These delicious quinoa burgers are packed with nutrients! They are a vegetarian main dish that is hearty and filling.
Easy to make, these quinoa patties are ready to serve in 30-40 minutes. They’re a great way to use up leftover vegetables too as you can grate or mince them and add them to the patties.
You can find more vegetarian recipes here.

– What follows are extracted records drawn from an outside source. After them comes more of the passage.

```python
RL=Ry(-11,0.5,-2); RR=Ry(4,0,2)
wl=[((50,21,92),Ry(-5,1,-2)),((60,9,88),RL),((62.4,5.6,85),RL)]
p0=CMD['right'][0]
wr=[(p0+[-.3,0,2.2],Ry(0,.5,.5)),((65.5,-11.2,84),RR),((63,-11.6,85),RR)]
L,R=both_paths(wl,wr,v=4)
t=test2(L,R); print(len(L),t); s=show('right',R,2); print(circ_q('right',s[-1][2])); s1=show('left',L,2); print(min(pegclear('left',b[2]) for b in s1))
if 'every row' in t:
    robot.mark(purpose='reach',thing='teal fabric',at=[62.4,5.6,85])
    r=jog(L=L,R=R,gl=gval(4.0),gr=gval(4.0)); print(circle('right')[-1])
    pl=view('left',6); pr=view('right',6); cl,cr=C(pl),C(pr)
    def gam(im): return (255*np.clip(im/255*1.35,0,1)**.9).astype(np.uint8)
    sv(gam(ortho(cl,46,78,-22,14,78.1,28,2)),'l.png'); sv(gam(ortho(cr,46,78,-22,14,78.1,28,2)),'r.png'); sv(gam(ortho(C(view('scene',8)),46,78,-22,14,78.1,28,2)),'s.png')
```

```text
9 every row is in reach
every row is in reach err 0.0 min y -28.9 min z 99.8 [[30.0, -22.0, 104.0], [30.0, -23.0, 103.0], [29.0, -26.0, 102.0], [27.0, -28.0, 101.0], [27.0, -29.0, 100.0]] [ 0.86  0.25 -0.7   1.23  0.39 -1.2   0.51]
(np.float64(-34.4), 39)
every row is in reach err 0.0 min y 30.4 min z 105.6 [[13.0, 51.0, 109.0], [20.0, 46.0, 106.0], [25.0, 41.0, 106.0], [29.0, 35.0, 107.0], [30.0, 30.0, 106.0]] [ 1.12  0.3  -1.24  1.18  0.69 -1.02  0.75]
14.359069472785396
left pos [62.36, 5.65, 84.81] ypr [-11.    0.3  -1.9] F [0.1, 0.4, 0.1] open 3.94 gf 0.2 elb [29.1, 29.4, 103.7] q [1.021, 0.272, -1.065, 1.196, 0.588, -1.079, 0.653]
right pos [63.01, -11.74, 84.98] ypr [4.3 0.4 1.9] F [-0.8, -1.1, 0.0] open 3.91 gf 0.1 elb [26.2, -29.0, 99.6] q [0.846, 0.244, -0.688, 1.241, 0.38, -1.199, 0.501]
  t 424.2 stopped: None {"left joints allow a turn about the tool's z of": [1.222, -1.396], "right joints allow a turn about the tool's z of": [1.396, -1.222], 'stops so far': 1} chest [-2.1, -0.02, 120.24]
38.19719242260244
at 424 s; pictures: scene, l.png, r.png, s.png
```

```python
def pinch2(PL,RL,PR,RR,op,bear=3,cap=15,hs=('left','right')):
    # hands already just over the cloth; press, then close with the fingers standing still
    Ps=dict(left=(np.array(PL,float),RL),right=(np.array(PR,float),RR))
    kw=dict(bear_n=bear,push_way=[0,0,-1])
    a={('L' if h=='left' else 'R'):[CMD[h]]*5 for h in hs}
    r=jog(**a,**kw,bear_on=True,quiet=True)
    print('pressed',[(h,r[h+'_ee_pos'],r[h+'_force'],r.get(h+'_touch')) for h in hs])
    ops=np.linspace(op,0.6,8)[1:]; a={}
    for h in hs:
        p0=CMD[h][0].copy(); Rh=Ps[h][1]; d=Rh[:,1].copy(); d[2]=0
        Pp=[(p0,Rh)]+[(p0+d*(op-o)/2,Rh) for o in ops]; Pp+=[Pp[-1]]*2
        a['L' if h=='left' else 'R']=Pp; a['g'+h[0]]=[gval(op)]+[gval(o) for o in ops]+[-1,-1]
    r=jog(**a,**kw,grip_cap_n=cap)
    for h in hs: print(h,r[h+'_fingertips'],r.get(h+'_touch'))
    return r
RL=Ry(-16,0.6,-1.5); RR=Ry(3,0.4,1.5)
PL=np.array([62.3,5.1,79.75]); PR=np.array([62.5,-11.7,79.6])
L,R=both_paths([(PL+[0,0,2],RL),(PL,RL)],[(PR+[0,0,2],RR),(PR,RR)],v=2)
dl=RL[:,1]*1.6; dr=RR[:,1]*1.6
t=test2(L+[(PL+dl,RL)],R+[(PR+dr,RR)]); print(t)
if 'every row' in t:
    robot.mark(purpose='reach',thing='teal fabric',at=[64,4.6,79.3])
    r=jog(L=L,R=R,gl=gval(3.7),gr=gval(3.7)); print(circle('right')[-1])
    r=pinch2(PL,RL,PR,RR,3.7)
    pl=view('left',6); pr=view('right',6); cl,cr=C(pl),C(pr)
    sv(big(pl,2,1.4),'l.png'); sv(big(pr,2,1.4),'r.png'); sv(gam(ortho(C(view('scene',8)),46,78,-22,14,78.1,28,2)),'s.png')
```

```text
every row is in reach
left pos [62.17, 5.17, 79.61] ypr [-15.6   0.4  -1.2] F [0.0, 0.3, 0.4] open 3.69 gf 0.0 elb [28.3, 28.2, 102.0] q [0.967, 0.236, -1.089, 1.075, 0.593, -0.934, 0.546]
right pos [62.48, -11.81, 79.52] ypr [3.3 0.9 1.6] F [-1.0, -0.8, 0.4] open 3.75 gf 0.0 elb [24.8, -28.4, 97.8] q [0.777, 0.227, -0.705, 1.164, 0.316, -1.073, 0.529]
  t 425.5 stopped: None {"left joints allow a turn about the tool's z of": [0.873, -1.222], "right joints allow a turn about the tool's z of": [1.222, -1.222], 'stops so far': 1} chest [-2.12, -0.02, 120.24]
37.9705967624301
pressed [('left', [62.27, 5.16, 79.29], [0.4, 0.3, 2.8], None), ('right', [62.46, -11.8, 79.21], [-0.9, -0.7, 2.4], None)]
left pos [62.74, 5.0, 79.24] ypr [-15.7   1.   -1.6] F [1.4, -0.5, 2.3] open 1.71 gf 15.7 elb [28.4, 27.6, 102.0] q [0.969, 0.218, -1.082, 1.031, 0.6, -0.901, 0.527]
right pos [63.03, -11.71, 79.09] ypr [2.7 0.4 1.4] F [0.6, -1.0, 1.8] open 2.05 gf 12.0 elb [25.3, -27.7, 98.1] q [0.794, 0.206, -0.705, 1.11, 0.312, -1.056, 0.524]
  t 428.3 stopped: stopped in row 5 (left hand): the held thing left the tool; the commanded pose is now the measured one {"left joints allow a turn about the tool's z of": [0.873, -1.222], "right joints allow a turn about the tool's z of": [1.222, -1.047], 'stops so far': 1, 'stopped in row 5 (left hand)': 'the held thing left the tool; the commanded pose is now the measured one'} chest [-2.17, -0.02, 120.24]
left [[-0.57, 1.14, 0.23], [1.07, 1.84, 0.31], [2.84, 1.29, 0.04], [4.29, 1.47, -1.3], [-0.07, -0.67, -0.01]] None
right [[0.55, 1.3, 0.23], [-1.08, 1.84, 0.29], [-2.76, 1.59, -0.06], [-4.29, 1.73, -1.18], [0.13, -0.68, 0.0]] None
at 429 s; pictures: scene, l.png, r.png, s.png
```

We also have some over on our cooking blog, Mixin Mamas.
Delicious Quinoa Burgers
Based on a recipe I saw in Chatelaine magazine about a decade ago.
Ingredients:
2 cups cooked quinoa (about 1/2 cup uncooked, cook according to package directions)
1 tsp olive oil
1/2 cup grated zucchini
1/2 cup thawed frozen chopped spinach with all excess moisture squeezed out
1 cup grated carrots
About 1/3 cup black beans
About 1/3 cup sweet corn
1/3 cup grated apple (I found that any more than this made the mixture too “wet”)
A small shallot, minced
1 garlic clove, minced
1 egg, beaten
3 T. cornstarch
salt and pepper to taste
You can also add any herbs that you like. I found that an Italian seasoning blend was good here.
Instructions:
Saute the zucchini, carrot, shallot, and garlic in a skillet with the olive oil until tender. Remove from pan and add to the quinoa. Mix in the remaining ingredients.
Shape the burgers, I found it worked well to use a large round biscuit cutter as a mould for shaping them.
Firmly press the mixture into it and then release into the same pan you used to saute the veggies. You may want to use a pancake flipper or something to further shape it into a patty.
Cook until golden in colour and warmed all the way through – about 5 minutes per side.
Serving Suggestions:
Serve on a bed of lettuce or in a lettuce wrap, use a traditional hamburger bun, chop up and place in pita, or use two portobello mushrooms as a bun.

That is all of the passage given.